When I was buying my boat three decades ago, the owner gave me advice that I remember to this day. The advice was given in the context of boat ownership, but it applies to life in a much broader way. What he told me was simple enough: Think twice before you change anything. Make sure you understand why something was done the way it was done before you remove it or replace it.


Six years later, I fell in with a team planning a Pacific Cup campaign. They had a serious, offshore-capable 43-foot boat, that they were getting ready to go. It needed its 3-speed winches overhauled, and someone didn’t like the way the running backstays were rigged. The lines for the runners came to blocks at the transom, entering custom aluminum conduit that ran under the deck, exiting in perfect alignment with the winches. Ambitious volunteers disassembled the winches and removed the conduit in a day. I came in after the fact, with lots of questions and a little disbelief. The boat was never reassembled and never raced to Hawaii.


Also in the category of “seemed like a good idea at the time” were two boat projects being pursued in New Zealand by people I met there. One was an ultralight 50-foot catamaran. The other was a 40-foot racing monohull. Both projects suffered from the same ill-conceived idea: that the way to get a fast cruising boat was to start with a lightweight, high-performance design, and then add all the nice cruising gear you want, like refrigeration, watermakers, etc. The trouble is that there is a reason why traditional cruising boats have their full-bodied, heavy-displacement designs, and that reason is payload. When you load up lightweight boats with all the gear and provisions you want, they no longer sail the way you expected.

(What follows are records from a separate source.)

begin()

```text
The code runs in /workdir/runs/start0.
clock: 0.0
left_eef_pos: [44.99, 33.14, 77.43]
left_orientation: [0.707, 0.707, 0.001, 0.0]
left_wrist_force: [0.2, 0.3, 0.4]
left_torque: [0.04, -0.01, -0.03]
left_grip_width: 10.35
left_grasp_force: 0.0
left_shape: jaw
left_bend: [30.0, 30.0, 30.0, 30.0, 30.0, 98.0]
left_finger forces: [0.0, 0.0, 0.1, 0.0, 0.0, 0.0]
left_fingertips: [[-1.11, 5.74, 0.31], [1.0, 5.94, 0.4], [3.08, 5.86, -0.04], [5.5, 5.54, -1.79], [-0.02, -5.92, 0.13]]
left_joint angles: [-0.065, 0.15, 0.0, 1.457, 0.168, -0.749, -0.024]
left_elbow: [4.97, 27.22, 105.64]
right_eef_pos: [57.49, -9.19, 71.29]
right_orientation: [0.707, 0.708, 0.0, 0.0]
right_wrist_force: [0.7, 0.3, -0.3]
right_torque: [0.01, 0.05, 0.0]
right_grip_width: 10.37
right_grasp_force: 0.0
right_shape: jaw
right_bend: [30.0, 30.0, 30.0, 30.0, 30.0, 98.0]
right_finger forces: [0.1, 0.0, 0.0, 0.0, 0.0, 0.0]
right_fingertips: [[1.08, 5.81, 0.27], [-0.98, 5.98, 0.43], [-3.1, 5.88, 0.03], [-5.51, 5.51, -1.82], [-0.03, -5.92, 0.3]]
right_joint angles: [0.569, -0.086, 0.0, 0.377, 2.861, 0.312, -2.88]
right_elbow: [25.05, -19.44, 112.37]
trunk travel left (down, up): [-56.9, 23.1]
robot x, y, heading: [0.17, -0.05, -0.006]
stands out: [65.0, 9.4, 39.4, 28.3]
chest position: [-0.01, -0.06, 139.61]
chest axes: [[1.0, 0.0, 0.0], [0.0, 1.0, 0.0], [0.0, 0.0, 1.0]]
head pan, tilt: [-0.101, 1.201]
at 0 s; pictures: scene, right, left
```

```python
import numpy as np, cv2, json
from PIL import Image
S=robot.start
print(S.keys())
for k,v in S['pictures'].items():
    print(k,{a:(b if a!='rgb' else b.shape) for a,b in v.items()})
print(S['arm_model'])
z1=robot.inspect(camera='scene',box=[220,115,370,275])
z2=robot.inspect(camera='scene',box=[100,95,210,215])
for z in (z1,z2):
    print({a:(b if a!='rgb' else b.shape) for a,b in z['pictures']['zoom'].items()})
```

In the case of the catamaran, the boat made it safely from New Zealand to Tonga but was put up for sale when it got to Australia. The monohull project was never completed, with the boat being sold at a great loss. My point is not to be the holier-than-thou narrator, or to oppose change, but to point out that breaks from tradition can lead to horrible outcomes. We are wise to follow the advice I received when I bought my boat: when it comes to changing things that have stood for a long time, it is good to understand why they were done that way in the first place—there was likely a reason for it.


In the world writ large, there is always a tension between progress and tradition. The pendulum swings to its peak, testing ideas before they are moderated or abandoned, causing the pendulum to swing back, albeit with some possible advance. This is the story of society throughout time. Like the three failed boat projects, ideas will be tried until it is clear why things were the way they were to begin with.